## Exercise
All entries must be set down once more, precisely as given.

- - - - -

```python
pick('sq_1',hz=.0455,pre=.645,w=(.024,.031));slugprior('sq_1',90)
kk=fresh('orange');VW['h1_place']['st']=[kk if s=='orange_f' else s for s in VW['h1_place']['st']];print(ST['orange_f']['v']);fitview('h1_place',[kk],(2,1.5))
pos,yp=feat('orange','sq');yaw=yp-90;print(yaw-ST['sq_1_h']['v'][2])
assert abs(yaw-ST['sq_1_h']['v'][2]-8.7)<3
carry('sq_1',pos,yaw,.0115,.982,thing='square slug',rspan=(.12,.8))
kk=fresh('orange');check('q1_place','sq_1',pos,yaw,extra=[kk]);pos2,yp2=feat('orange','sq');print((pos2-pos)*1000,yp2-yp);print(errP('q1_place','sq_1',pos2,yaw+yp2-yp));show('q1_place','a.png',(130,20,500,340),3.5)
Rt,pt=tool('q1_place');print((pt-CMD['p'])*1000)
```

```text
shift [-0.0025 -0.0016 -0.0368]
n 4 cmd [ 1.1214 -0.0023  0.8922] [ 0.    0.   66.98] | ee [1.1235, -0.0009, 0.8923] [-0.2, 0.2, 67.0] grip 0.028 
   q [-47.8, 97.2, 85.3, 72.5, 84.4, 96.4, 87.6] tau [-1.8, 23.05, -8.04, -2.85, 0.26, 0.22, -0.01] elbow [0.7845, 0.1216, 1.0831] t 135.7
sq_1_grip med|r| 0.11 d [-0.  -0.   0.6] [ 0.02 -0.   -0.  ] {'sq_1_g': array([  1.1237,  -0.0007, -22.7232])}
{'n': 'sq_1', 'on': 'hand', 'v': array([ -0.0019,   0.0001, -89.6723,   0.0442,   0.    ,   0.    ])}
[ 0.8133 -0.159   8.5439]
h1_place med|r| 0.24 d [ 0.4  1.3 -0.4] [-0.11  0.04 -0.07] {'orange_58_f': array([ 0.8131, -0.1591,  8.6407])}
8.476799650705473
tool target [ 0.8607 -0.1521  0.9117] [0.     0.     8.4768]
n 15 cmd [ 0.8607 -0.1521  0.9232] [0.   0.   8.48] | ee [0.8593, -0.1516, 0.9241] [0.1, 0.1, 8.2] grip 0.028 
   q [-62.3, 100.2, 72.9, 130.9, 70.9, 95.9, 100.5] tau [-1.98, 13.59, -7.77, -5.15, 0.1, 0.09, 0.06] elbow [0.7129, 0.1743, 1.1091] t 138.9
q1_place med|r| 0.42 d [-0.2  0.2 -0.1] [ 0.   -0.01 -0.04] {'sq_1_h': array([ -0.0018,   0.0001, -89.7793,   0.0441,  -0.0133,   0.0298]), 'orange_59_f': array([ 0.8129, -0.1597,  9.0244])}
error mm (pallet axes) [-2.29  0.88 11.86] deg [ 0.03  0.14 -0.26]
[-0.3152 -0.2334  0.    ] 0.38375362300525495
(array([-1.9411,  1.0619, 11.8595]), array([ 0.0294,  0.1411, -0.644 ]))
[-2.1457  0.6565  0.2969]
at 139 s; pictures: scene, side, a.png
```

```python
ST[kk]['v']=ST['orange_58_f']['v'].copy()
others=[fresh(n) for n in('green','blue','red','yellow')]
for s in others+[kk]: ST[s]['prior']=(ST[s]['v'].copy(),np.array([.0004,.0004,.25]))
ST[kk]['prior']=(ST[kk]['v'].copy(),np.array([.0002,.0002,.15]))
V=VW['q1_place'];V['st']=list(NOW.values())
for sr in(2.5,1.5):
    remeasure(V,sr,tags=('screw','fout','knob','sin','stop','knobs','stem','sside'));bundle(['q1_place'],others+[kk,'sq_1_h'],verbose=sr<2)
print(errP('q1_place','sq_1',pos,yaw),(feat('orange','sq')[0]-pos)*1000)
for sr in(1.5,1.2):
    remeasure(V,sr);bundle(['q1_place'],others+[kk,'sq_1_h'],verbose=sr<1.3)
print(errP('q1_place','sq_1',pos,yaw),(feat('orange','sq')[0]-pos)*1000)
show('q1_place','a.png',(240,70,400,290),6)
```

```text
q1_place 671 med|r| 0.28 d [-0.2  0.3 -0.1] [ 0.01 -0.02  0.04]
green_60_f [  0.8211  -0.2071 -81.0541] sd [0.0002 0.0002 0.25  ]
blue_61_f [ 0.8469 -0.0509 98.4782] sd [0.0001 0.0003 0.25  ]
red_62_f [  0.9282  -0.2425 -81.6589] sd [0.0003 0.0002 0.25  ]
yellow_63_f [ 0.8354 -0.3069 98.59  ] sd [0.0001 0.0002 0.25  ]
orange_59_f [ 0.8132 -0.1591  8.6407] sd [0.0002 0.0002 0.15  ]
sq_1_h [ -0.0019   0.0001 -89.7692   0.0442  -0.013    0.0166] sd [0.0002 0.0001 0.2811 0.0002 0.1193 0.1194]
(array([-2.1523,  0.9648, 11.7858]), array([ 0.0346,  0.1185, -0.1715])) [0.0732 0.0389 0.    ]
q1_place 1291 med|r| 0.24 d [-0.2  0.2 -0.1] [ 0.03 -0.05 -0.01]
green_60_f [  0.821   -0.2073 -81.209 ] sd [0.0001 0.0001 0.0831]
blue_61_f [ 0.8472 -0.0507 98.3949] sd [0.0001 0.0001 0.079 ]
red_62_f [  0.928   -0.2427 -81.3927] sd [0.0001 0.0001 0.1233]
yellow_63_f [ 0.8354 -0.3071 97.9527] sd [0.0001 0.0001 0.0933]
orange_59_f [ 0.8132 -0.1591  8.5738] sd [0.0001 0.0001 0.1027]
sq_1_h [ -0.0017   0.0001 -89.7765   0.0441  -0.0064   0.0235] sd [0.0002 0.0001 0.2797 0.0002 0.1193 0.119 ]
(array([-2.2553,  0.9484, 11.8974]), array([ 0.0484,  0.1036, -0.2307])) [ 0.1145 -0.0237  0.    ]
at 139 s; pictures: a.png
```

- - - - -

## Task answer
```python
pick('sq_1',hz=.0455,pre=.645,w=(.024,.031));slugprior('sq_1',90)
kk=fresh('orange');VW['h1_place']['st']=[kk if s=='orange_f' else s for s in VW['h1_place']['st']];print(ST['orange_f']['v']);fitview('h1_place',[kk],(2,1.5))
pos,yp=feat('orange','sq');yaw=yp-90;print(yaw-ST['sq_1_h']['v'][2])
assert abs(yaw-ST['sq_1_h']['v'][2]-8.7)<3
carry('sq_1',pos,yaw,.0115,.982,thing='square slug',rspan=(.12,.8))
kk=fresh('orange');check('q1_place','sq_1',pos,yaw,extra=[kk]);pos2,yp2=feat('orange','sq');print((pos2-pos)*1000,yp2-yp);print(errP('q1_place','sq_1',pos2,yaw+yp2-yp));show('q1_place','a.png',(130,20,500,340),3.5)
Rt,pt=tool('q1_place');print((pt-CMD['p'])*1000)
```

```text
shift [-0.0025 -0.0016 -0.0368]
n 4 cmd [ 1.1214 -0.0023  0.8922] [ 0.    0.   66.98] | ee [1.1235, -0.0009, 0.8923] [-0.2, 0.2, 67.0] grip 0.028 
   q [-47.8, 97.2, 85.3, 72.5, 84.4, 96.4, 87.6] tau [-1.8, 23.05, -8.04, -2.85, 0.26, 0.22, -0.01] elbow [0.7845, 0.1216, 1.0831] t 135.7
sq_1_grip med|r| 0.11 d [-0.  -0.   0.6] [ 0.02 -0.   -0.  ] {'sq_1_g': array([  1.1237,  -0.0007, -22.7232])}
{'n': 'sq_1', 'on': 'hand', 'v': array([ -0.0019,   0.0001, -89.6723,   0.0442,   0.    ,   0.    ])}
[ 0.8133 -0.159   8.5439]
h1_place med|r| 0.24 d [ 0.4  1.3 -0.4] [-0.11  0.04 -0.07] {'orange_58_f': array([ 0.8131, -0.1591,  8.6407])}
8.476799650705473
tool target [ 0.8607 -0.1521  0.9117] [0.     0.     8.4768]
n 15 cmd [ 0.8607 -0.1521  0.9232] [0.   0.   8.48] | ee [0.8593, -0.1516, 0.9241] [0.1, 0.1, 8.2] grip 0.028 
   q [-62.3, 100.2, 72.9, 130.9, 70.9, 95.9, 100.5] tau [-1.98, 13.59, -7.77, -5.15, 0.1, 0.09, 0.06] elbow [0.7129, 0.1743, 1.1091] t 138.9
q1_place med|r| 0.42 d [-0.2  0.2 -0.1] [ 0.   -0.01 -0.04] {'sq_1_h': array([ -0.0018,   0.0001, -89.7793,   0.0441,  -0.0133,   0.0298]), 'orange_59_f': array([ 0.8129, -0.1597,  9.0244])}
error mm (pallet axes) [-2.29  0.88 11.86] deg [ 0.03  0.14 -0.26]
[-0.3152 -0.2334  0.    ] 0.38375362300525495
(array([-1.9411,  1.0619, 11.8595]), array([ 0.0294,  0.1411, -0.644 ]))
[-2.1457  0.6565  0.2969]
at 139 s; pictures: scene, side, a.png
```

```python
ST[kk]['v']=ST['orange_58_f']['v'].copy()
others=[fresh(n) for n in('green','blue','red','yellow')]
for s in others+[kk]: ST[s]['prior']=(ST[s]['v'].copy(),np.array([.0004,.0004,.25]))
ST[kk]['prior']=(ST[kk]['v'].copy(),np.array([.0002,.0002,.15]))
V=VW['q1_place'];V['st']=list(NOW.values())
for sr in(2.5,1.5):
    remeasure(V,sr,tags=('screw','fout','knob','sin','stop','knobs','stem','sside'));bundle(['q1_place'],others+[kk,'sq_1_h'],verbose=sr<2)
print(errP('q1_place','sq_1',pos,yaw),(feat('orange','sq')[0]-pos)*1000)
for sr in(1.5,1.2):
    remeasure(V,sr);bundle(['q1_place'],others+[kk,'sq_1_h'],verbose=sr<1.3)
print(errP('q1_place','sq_1',pos,yaw),(feat('orange','sq')[0]-pos)*1000)
show('q1_place','a.png',(240,70,400,290),6)
```

```text
q1_place 671 med|r| 0.28 d [-0.2  0.3 -0.1] [ 0.01 -0.02  0.04]
green_60_f [  0.8211  -0.2071 -81.0541] sd [0.0002 0.0002 0.25  ]
blue_61_f [ 0.8469 -0.0509 98.4782] sd [0.0001 0.0003 0.25  ]
red_62_f [  0.9282  -0.2425 -81.6589] sd [0.0003 0.0002 0.25  ]
yellow_63_f [ 0.8354 -0.3069 98.59  ] sd [0.0001 0.0002 0.25  ]
orange_59_f [ 0.8132 -0.1591  8.6407] sd [0.0002 0.0002 0.15  ]
sq_1_h [ -0.0019   0.0001 -89.7692   0.0442  -0.013    0.0166] sd [0.0002 0.0001 0.2811 0.0002 0.1193 0.1194]
(array([-2.1523,  0.9648, 11.7858]), array([ 0.0346,  0.1185, -0.1715])) [0.0732 0.0389 0.    ]
q1_place 1291 med|r| 0.24 d [-0.2  0.2 -0.1] [ 0.03 -0.05 -0.01]
green_60_f [  0.821   -0.2073 -81.209 ] sd [0.0001 0.0001 0.0831]
blue_61_f [ 0.8472 -0.0507 98.3949] sd [0.0001 0.0001 0.079 ]
red_62_f [  0.928   -0.2427 -81.3927] sd [0.0001 0.0001 0.1233]
yellow_63_f [ 0.8354 -0.3071 97.9527] sd [0.0001 0.0001 0.0933]
orange_59_f [ 0.8132 -0.1591  8.5738] sd [0.0001 0.0001 0.1027]
sq_1_h [ -0.0017   0.0001 -89.7765   0.0441  -0.0064   0.0235] sd [0.0002 0.0001 0.2797 0.0002 0.1193 0.119 ]
(array([-2.2553,  0.9484, 11.8974]), array([ 0.0484,  0.1036, -0.2307])) [ 0.1145 -0.0237  0.    ]
at 139 s; pictures: a.png
```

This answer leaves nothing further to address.